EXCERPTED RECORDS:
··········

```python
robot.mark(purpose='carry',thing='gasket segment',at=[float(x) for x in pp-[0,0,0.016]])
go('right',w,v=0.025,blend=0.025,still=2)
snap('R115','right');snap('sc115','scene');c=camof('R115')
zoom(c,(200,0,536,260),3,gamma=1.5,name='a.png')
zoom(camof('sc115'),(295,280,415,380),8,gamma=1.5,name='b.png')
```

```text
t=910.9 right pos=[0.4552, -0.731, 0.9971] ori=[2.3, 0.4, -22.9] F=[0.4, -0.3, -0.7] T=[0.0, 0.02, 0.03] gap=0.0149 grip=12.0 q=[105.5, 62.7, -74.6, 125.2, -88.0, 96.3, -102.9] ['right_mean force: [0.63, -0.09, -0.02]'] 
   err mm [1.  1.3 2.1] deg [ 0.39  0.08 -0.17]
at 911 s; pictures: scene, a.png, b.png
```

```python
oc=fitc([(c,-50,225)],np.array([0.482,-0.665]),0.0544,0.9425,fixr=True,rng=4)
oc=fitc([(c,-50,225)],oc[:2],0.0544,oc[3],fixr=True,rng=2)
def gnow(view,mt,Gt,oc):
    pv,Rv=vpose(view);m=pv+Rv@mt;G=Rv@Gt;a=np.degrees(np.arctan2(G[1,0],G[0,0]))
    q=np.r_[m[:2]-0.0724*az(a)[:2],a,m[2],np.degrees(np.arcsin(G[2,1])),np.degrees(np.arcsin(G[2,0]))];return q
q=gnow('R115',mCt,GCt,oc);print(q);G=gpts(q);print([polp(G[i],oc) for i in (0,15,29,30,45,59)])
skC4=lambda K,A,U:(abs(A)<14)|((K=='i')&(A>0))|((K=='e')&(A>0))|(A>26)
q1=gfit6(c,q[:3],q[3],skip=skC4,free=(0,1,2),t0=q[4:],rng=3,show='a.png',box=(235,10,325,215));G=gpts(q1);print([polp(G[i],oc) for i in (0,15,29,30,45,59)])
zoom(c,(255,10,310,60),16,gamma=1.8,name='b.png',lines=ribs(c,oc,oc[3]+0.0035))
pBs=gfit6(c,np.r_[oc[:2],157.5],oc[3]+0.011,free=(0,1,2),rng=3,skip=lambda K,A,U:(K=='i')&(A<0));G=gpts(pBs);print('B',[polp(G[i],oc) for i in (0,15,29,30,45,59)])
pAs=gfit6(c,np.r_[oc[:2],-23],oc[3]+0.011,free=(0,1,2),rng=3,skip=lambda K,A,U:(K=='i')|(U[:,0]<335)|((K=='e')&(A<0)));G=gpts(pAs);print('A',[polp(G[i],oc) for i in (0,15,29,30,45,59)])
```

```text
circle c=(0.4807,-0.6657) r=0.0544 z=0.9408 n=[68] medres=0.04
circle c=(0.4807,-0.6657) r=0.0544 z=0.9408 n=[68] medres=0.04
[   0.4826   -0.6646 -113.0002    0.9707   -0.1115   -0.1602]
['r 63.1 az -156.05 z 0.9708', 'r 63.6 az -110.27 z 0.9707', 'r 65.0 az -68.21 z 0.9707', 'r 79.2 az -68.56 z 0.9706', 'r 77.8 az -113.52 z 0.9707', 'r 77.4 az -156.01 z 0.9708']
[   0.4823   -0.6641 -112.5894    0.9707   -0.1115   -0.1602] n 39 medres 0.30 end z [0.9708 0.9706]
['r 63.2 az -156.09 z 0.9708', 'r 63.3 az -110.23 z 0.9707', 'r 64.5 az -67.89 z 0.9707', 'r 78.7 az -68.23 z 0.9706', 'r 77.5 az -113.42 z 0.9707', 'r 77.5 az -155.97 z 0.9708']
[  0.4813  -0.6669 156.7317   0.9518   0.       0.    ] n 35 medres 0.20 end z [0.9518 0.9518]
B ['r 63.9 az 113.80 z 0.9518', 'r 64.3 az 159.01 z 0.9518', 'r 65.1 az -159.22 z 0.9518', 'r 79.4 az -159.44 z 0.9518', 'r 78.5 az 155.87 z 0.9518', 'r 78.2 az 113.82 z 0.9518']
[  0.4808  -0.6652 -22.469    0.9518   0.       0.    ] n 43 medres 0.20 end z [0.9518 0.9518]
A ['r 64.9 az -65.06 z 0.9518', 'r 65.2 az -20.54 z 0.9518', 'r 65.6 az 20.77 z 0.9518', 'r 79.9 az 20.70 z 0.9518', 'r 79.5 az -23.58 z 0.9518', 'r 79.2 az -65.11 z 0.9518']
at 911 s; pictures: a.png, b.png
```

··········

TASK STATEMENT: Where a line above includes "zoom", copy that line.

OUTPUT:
zoom(c,(200,0,536,260),3,gamma=1.5,name='a.png')
zoom(camof('sc115'),(295,280,415,380),8,gamma=1.5,name='b.png')
zoom(c,(255,10,310,60),16,gamma=1.8,name='b.png',lines=ribs(c,oc,oc[3]+0.0035))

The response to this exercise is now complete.